I don’t know about you, but I am always setting forth to carry out ethical resolutions based on my personal values and, well, not quite making it. Long ago, I adopted Stoic Philosopher Marcus Aurelius’s advice to reason out two or three brief “rules of life” and then (try to) live by them.
Here’s a rule I used when I was a college professor: “keep aware of society and fight oligarchies and special interests that do not work for the greatest good of the greatest number.” This led to several rather dramatic whistleblowing episodes at the University of Wisconsin, which meant that I was shunned by some colleagues for the rest of my career.
Still, how my moral chakras stood up and aligned themselves with my soul when I spoke for my values was reward enough for me. But I am not always that well in tune with my own moral universe. For example, I belong to a Unitarian Church that has a four-step covenant of values, which I whole-heartedly agree with.
“As part of this beloved community, I promise to
- Strive to be my best self in all my interactions
- Assume the best intentions of everyone’s actions
- Be mindful of our shared humanity in my communications
- Pause, reflect, and be part of the solution when things go awry”
Here, alas, is my moral inventory:
Best self: I lost my temper in a committee meeting.
Assume best intentions: Have I really thought about what X is going through in her life before I get so mad at her?
Shared Humanity: That board member is opposing my ideas about the environment — he is the enemy! (demonizing)
Pause, etc: I did better at this one. When the National Unitarian Association sent out new wording for the denomination’s principles, I went to Zoom meetings, listened to what folks had to say pro and con, and suggested a consensus compromise.
(For an unfortunate example of my woefully failing to live up to my principles, see my article: Harris and Trump, Where Do We Go From Here?)
Setting up moral covenants and striving to adhere to them has a deep historical background in American culture.

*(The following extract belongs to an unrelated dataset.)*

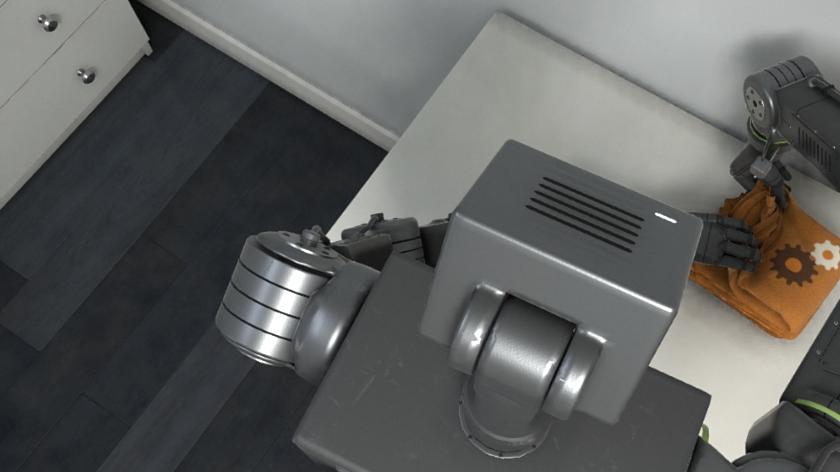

In “The Pursuit of Happiness: How Classical Writers on Virtue Inspired the Lives of the Founders and Defined America,“ Jeffrey Rosen recounts how, in their youth, both Thomas Jefferson and Benjamin Franklin made lists of virtues they aspired to, checking off their failures and successes as they went, only to have to give the whole thing up because of their many moral lapses.
Franklin, for example, had an eye for the ladies, undercutting his pursuit of moderation; on the other hand, he learned to control his argumentative tendencies by presenting his opinions in a humble tone of speech and listening carefully to what other people had to say.
John Adams had tremendous ambition and vanity but “worked throughout his long life to achieve the tranquility of mind that he learned from Cicero was the secret of happiness.”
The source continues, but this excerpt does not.